Per spiegare CRISPR si usano sempre colorate analogie, ma senza dubbio la più comune è quella della forbice molecolare che taglia il DNA esattamente dove dice la guida. Ma ci sono diversi tipi di CRISPR, con diversi tipi di forbici molecolari che tagliano il bersaglio in maniera leggermente diversa: la versione classica e più famosa di cui solito si parla è CRISPR-Cas9.

La versione usata da SHERLOCK è invece CRISPR-Cas13a, precedentemente nota come C2c2. Questa variante non taglia il DNA, ma solo l’RNA, che nelle cellule trasferisce l’informazione dal genoma alle fabbriche cellulari che producono le proteine. Alcuni virus però utilizzano l’RNA invece che il DNA come materiale genetico, e visto che CRISPR è il “sistema immunitario” che si è evoluto nei batteri per difendersi dai virus alcune varianti sono specializzate nel tagliare l’RNA.

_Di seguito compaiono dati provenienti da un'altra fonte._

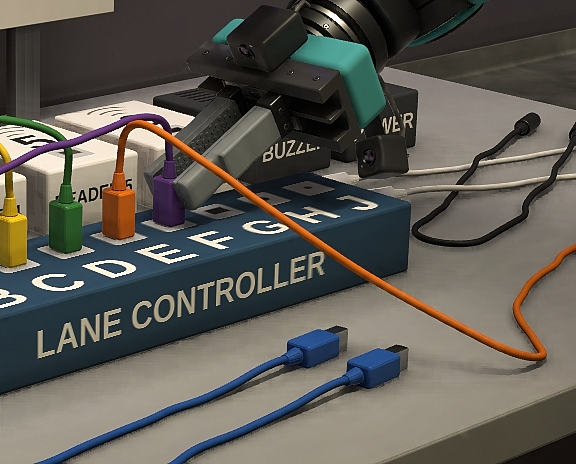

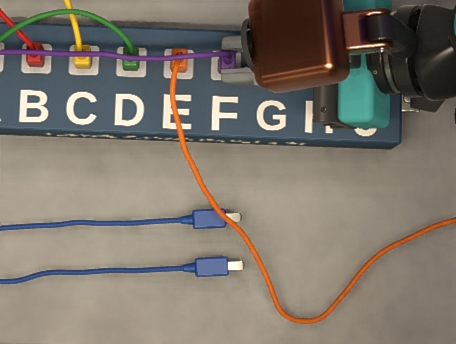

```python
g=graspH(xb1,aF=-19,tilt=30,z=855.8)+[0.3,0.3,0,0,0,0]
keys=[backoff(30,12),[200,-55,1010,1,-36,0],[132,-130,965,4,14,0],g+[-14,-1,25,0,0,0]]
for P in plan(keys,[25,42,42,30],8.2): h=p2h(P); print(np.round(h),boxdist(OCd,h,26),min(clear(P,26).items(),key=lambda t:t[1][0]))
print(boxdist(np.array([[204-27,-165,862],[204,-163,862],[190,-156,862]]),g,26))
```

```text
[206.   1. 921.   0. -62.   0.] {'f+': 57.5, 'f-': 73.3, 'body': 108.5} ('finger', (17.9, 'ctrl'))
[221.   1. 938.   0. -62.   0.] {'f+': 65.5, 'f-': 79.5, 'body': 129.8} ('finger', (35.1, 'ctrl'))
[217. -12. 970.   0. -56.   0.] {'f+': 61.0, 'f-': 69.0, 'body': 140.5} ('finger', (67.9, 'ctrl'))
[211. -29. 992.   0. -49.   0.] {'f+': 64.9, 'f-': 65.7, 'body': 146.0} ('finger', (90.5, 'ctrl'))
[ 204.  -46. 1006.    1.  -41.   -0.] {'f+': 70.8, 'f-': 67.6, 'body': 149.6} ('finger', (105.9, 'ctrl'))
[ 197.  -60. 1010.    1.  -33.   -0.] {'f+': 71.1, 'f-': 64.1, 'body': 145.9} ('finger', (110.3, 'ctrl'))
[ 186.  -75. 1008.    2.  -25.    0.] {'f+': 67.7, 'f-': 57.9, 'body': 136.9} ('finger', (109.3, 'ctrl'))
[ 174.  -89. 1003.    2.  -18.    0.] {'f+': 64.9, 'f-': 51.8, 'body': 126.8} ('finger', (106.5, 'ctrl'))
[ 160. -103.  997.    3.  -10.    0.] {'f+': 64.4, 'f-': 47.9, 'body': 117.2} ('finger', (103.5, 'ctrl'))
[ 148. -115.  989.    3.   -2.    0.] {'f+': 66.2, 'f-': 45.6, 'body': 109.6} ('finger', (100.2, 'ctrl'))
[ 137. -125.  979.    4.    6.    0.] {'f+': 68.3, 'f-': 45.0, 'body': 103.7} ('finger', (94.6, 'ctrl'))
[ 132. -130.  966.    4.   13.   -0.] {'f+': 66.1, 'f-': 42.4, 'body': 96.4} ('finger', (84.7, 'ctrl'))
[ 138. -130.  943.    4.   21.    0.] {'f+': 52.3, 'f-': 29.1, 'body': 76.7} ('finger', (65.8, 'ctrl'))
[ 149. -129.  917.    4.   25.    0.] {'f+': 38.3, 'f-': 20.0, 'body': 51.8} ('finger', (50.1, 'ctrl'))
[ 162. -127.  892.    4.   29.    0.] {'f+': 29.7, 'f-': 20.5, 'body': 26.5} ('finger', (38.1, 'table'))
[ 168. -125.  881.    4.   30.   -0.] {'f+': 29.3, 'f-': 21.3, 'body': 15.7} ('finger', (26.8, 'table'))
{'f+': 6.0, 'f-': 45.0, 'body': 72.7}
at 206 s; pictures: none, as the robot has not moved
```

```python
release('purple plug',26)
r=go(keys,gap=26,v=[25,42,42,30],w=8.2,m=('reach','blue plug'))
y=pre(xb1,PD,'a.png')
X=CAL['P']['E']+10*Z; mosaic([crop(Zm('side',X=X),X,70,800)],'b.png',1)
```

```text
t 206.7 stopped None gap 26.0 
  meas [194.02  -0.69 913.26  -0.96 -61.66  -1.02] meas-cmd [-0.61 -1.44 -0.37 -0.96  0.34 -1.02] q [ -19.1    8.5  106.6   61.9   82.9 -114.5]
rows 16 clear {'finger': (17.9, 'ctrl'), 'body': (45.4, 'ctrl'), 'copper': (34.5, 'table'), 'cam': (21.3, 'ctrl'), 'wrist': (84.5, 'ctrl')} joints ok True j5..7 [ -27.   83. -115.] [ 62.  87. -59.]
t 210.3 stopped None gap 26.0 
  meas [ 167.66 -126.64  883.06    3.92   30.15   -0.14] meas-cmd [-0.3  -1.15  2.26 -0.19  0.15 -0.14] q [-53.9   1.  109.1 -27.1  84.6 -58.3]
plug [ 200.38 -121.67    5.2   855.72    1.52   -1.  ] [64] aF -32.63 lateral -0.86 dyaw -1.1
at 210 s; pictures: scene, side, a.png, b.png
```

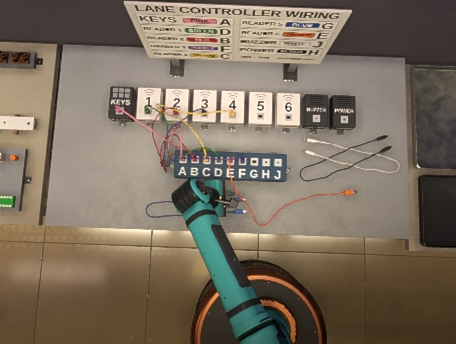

Cas13a fa parte di queste, ma ha anche una seconda peculiarità: dopo aver riconosciuto il suo bersaglio, taglia anche gli RNA vicini che non corrispondono alla sua guida. Ed è su questa differenza che si basa la capacità di SHERLOCK di trovare quantità anche minuscole di sequenze virali o batteriche. Cas13a viene come al solito programmato con una guida per colpire un preciso bersaglio, ad esempio il virus Zika, all’interno della saliva, dell’urina o del sangue del paziente. Al campione viene aggiunto dell’RNA-reporter, cioè dei brevi segmenti di RNA a cui è legata una molecola fluorescente. Quando Cas13a viene aggiunto al campione, confronta la sua guida con tutto l’RNA presente, alla ricerca di Zika.

Se il virus non è presente, nulla viene tagliato, e l’esame resta negativo. Ma se c’è una prima corrispondenza perfetta, Cas13a diventa iperattivo e si mette a tagliare anche un po’ dell’RNA-reporter, che emette un segnale fluorescente che i ricercatori hanno potuto osservare direttamente.

La struttura tridimensionale di Cas13a. Immagine via Science


L’idea di usare CRISPR per la diagnostica viene pubblicata per la prima volta lo scorso anno su Nature. In quell’occasione, un team di ricercatori dell’University of California-Berkeley guidati da Jennifer Doudna, ha mostrato proprio questi tagli collaterali di Cas13a, suggerendo la possibilità di utilizzare lo strumento per trovare RNA estraneo. Ma è stato il team di Feng Zhang — il rivale di Doudna e UC-Berkley in una accanita battaglia sui brevetti per CRISPR — a trasformare l’intuizione iniziale in una vera e propria tecnica di laboratorio che potrebbe essere utilizzata in ambito clinico.

Nello studio su Science, gli autori mostrano che con SHERLOCK sono in grado di identificare nei campioni di pazienti i virus Zika e Dengue, batteri tra cui E. Coli, Pseudomonas e Klebsiella pneumoniae e, con un paio di passaggi aggiuntivi, addirittura specifiche sequenze genetiche mutate presenti in certi tipi di cancro.

Secondo lo studio, grazie all’uso del già economico CRISPR, il test può essere progettato e scalato in maniera da essere molto economico, fino ad un minimo di 61 centesimi per test. I reagenti si possono conservare anche non congelati o tenuti nella catena del freddo, il che è un vantaggio notevole per l’uso diretto sul campo, magari negli stessi paesi tropicali in cui spesso emergono minacce virali prima sconosciute o difficili da diagnosticare, come lo stesso virus Zika. Il test è anche molto rapido, con la maggior parte dei risultati ottenibili in un’ora.

L’MIT e il Broad Institute si stanno già muovendo per commercializzare la scoperta, ed è già in vista una nuova start-up che si aggiunga all’ecosistema già esistente per riuscire a portare la tecnica oltre i controlli delle agenzie regolative come FDA e EMA. Bisognerà specialmente assicurarsi che SHERLOCK non cada vittima di falsi positivi o falsi negativi quando impiegato su larga scala in ambiente clinico.

CRISPR affascina il pubblico perché potrebbe far diventare reali possibilità che prima erano reame esclusivo della fantascienza, ma tramite SHERLOCK potrebbe cambiare persino la diagnostica medica ed entrare di soppiatto nella vita di tutti.